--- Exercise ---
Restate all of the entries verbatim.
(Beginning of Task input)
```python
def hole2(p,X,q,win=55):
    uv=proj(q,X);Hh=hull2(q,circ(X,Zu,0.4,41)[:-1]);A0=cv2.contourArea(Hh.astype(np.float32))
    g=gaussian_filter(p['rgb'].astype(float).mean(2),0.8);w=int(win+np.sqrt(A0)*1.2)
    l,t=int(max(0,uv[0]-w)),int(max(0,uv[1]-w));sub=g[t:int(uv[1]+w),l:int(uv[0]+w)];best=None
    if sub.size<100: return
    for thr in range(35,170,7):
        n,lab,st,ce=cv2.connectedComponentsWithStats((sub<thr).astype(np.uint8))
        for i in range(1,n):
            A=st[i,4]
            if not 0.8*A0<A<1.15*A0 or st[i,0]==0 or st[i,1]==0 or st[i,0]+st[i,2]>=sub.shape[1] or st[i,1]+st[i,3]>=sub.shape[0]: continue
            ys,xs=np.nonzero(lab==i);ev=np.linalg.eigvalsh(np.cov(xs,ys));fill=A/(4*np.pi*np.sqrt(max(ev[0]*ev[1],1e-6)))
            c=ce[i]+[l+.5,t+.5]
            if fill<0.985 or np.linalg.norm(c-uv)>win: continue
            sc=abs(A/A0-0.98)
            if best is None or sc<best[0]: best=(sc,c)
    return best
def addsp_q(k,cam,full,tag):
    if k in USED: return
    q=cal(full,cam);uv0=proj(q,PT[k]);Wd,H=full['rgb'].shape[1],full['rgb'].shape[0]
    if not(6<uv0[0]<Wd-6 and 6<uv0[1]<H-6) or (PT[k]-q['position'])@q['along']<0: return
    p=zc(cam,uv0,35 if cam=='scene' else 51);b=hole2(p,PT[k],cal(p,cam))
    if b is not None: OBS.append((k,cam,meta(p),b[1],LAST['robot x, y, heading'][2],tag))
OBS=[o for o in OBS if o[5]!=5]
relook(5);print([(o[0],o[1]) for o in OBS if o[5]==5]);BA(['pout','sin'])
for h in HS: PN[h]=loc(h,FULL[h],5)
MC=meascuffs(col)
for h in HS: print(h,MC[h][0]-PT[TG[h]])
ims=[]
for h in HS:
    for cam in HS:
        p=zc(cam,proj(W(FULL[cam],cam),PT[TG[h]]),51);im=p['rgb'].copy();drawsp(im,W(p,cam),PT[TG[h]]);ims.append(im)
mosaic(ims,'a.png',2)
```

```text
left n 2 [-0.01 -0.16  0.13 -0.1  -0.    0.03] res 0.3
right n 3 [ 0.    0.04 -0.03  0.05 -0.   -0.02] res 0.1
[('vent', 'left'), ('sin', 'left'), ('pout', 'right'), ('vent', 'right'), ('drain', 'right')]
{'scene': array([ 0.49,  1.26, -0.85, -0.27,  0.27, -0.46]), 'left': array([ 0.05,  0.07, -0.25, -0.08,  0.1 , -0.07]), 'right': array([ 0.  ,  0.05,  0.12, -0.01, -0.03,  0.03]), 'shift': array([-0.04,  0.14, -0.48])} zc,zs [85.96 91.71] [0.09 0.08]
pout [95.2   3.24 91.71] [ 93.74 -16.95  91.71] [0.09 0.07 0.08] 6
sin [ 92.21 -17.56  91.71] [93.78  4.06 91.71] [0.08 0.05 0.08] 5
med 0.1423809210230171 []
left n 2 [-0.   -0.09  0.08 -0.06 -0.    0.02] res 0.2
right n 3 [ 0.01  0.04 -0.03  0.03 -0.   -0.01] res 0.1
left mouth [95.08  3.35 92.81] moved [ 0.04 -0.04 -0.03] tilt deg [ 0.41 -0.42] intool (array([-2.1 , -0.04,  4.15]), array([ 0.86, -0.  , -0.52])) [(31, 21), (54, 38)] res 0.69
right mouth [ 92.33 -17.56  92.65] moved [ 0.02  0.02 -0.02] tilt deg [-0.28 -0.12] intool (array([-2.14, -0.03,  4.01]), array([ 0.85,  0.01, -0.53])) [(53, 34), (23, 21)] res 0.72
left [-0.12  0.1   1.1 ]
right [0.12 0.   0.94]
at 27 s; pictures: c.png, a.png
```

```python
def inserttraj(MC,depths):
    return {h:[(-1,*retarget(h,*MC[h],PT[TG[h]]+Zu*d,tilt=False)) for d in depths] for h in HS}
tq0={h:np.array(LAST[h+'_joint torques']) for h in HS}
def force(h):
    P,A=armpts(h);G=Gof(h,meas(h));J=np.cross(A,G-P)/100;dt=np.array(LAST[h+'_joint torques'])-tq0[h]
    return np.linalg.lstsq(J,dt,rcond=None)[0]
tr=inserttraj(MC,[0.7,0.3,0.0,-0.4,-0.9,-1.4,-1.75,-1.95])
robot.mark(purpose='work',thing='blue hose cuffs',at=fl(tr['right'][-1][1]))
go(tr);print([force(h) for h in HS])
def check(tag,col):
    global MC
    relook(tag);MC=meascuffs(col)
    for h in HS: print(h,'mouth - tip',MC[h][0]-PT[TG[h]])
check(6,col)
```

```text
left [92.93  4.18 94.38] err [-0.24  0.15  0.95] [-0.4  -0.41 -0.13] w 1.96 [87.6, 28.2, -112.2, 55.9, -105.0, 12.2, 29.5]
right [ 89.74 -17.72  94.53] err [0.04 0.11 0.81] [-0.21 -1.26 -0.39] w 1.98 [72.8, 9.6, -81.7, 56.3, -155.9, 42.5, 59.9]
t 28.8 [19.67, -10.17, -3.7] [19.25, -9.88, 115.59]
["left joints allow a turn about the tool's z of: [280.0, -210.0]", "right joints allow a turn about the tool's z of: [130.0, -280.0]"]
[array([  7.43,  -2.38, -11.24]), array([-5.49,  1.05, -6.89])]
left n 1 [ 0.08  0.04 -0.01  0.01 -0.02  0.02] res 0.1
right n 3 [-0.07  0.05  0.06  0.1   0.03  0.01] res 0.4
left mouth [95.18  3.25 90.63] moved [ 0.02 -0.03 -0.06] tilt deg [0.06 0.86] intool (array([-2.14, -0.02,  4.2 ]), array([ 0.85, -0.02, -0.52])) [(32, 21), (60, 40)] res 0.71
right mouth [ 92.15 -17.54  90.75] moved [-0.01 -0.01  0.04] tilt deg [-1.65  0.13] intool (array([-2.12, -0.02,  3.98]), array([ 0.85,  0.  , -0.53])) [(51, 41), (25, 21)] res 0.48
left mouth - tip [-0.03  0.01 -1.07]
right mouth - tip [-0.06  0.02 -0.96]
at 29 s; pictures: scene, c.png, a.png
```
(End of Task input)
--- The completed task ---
```python
def hole2(p,X,q,win=55):
    uv=proj(q,X);Hh=hull2(q,circ(X,Zu,0.4,41)[:-1]);A0=cv2.contourArea(Hh.astype(np.float32))
    g=gaussian_filter(p['rgb'].astype(float).mean(2),0.8);w=int(win+np.sqrt(A0)*1.2)
    l,t=int(max(0,uv[0]-w)),int(max(0,uv[1]-w));sub=g[t:int(uv[1]+w),l:int(uv[0]+w)];best=None
    if sub.size<100: return
    for thr in range(35,170,7):
        n,lab,st,ce=cv2.connectedComponentsWithStats((sub<thr).astype(np.uint8))
        for i in range(1,n):
            A=st[i,4]
            if not 0.8*A0<A<1.15*A0 or st[i,0]==0 or st[i,1]==0 or st[i,0]+st[i,2]>=sub.shape[1] or st[i,1]+st[i,3]>=sub.shape[0]: continue
            ys,xs=np.nonzero(lab==i);ev=np.linalg.eigvalsh(np.cov(xs,ys));fill=A/(4*np.pi*np.sqrt(max(ev[0]*ev[1],1e-6)))
            c=ce[i]+[l+.5,t+.5]
            if fill<0.985 or np.linalg.norm(c-uv)>win: continue
            sc=abs(A/A0-0.98)
            if best is None or sc<best[0]: best=(sc,c)
    return best
def addsp_q(k,cam,full,tag):
    if k in USED: return
    q=cal(full,cam);uv0=proj(q,PT[k]);Wd,H=full['rgb'].shape[1],full['rgb'].shape[0]
    if not(6<uv0[0]<Wd-6 and 6<uv0[1]<H-6) or (PT[k]-q['position'])@q['along']<0: return
    p=zc(cam,uv0,35 if cam=='scene' else 51);b=hole2(p,PT[k],cal(p,cam))
    if b is not None: OBS.append((k,cam,meta(p),b[1],LAST['robot x, y, heading'][2],tag))
OBS=[o for o in OBS if o[5]!=5]
relook(5);print([(o[0],o[1]) for o in OBS if o[5]==5]);BA(['pout','sin'])
for h in HS: PN[h]=loc(h,FULL[h],5)
MC=meascuffs(col)
for h in HS: print(h,MC[h][0]-PT[TG[h]])
ims=[]
for h in HS:
    for cam in HS:
        p=zc(cam,proj(W(FULL[cam],cam),PT[TG[h]]),51);im=p['rgb'].copy();drawsp(im,W(p,cam),PT[TG[h]]);ims.append(im)
mosaic(ims,'a.png',2)
```

```text
left n 2 [-0.01 -0.16  0.13 -0.1  -0.    0.03] res 0.3
right n 3 [ 0.    0.04 -0.03  0.05 -0.   -0.02] res 0.1
[('vent', 'left'), ('sin', 'left'), ('pout', 'right'), ('vent', 'right'), ('drain', 'right')]
{'scene': array([ 0.49,  1.26, -0.85, -0.27,  0.27, -0.46]), 'left': array([ 0.05,  0.07, -0.25, -0.08,  0.1 , -0.07]), 'right': array([ 0.  ,  0.05,  0.12, -0.01, -0.03,  0.03]), 'shift': array([-0.04,  0.14, -0.48])} zc,zs [85.96 91.71] [0.09 0.08]
pout [95.2   3.24 91.71] [ 93.74 -16.95  91.71] [0.09 0.07 0.08] 6
sin [ 92.21 -17.56  91.71] [93.78  4.06 91.71] [0.08 0.05 0.08] 5
med 0.1423809210230171 []
left n 2 [-0.   -0.09  0.08 -0.06 -0.    0.02] res 0.2
right n 3 [ 0.01  0.04 -0.03  0.03 -0.   -0.01] res 0.1
left mouth [95.08  3.35 92.81] moved [ 0.04 -0.04 -0.03] tilt deg [ 0.41 -0.42] intool (array([-2.1 , -0.04,  4.15]), array([ 0.86, -0.  , -0.52])) [(31, 21), (54, 38)] res 0.69
right mouth [ 92.33 -17.56  92.65] moved [ 0.02  0.02 -0.02] tilt deg [-0.28 -0.12] intool (array([-2.14, -0.03,  4.01]), array([ 0.85,  0.01, -0.53])) [(53, 34), (23, 21)] res 0.72
left [-0.12  0.1   1.1 ]
right [0.12 0.   0.94]
at 27 s; pictures: c.png, a.png
```

```python
def inserttraj(MC,depths):
    return {h:[(-1,*retarget(h,*MC[h],PT[TG[h]]+Zu*d,tilt=False)) for d in depths] for h in HS}
tq0={h:np.array(LAST[h+'_joint torques']) for h in HS}
def force(h):
    P,A=armpts(h);G=Gof(h,meas(h));J=np.cross(A,G-P)/100;dt=np.array(LAST[h+'_joint torques'])-tq0[h]
    return np.linalg.lstsq(J,dt,rcond=None)[0]
tr=inserttraj(MC,[0.7,0.3,0.0,-0.4,-0.9,-1.4,-1.75,-1.95])
robot.mark(purpose='work',thing='blue hose cuffs',at=fl(tr['right'][-1][1]))
go(tr);print([force(h) for h in HS])
def check(tag,col):
    global MC
    relook(tag);MC=meascuffs(col)
    for h in HS: print(h,'mouth - tip',MC[h][0]-PT[TG[h]])
check(6,col)
```

```text
left [92.93  4.18 94.38] err [-0.24  0.15  0.95] [-0.4  -0.41 -0.13] w 1.96 [87.6, 28.2, -112.2, 55.9, -105.0, 12.2, 29.5]
right [ 89.74 -17.72  94.53] err [0.04 0.11 0.81] [-0.21 -1.26 -0.39] w 1.98 [72.8, 9.6, -81.7, 56.3, -155.9, 42.5, 59.9]
t 28.8 [19.67, -10.17, -3.7] [19.25, -9.88, 115.59]
["left joints allow a turn about the tool's z of: [280.0, -210.0]", "right joints allow a turn about the tool's z of: [130.0, -280.0]"]
[array([  7.43,  -2.38, -11.24]), array([-5.49,  1.05, -6.89])]
left n 1 [ 0.08  0.04 -0.01  0.01 -0.02  0.02] res 0.1
right n 3 [-0.07  0.05  0.06  0.1   0.03  0.01] res 0.4
left mouth [95.18  3.25 90.63] moved [ 0.02 -0.03 -0.06] tilt deg [0.06 0.86] intool (array([-2.14, -0.02,  4.2 ]), array([ 0.85, -0.02, -0.52])) [(32, 21), (60, 40)] res 0.71
right mouth [ 92.15 -17.54  90.75] moved [-0.01 -0.01  0.04] tilt deg [-1.65  0.13] intool (array([-2.12, -0.02,  3.98]), array([ 0.85,  0.  , -0.53])) [(51, 41), (25, 21)] res 0.48
left mouth - tip [-0.03  0.01 -1.07]
right mouth - tip [-0.06  0.02 -0.96]
at 29 s; pictures: scene, c.png, a.png
```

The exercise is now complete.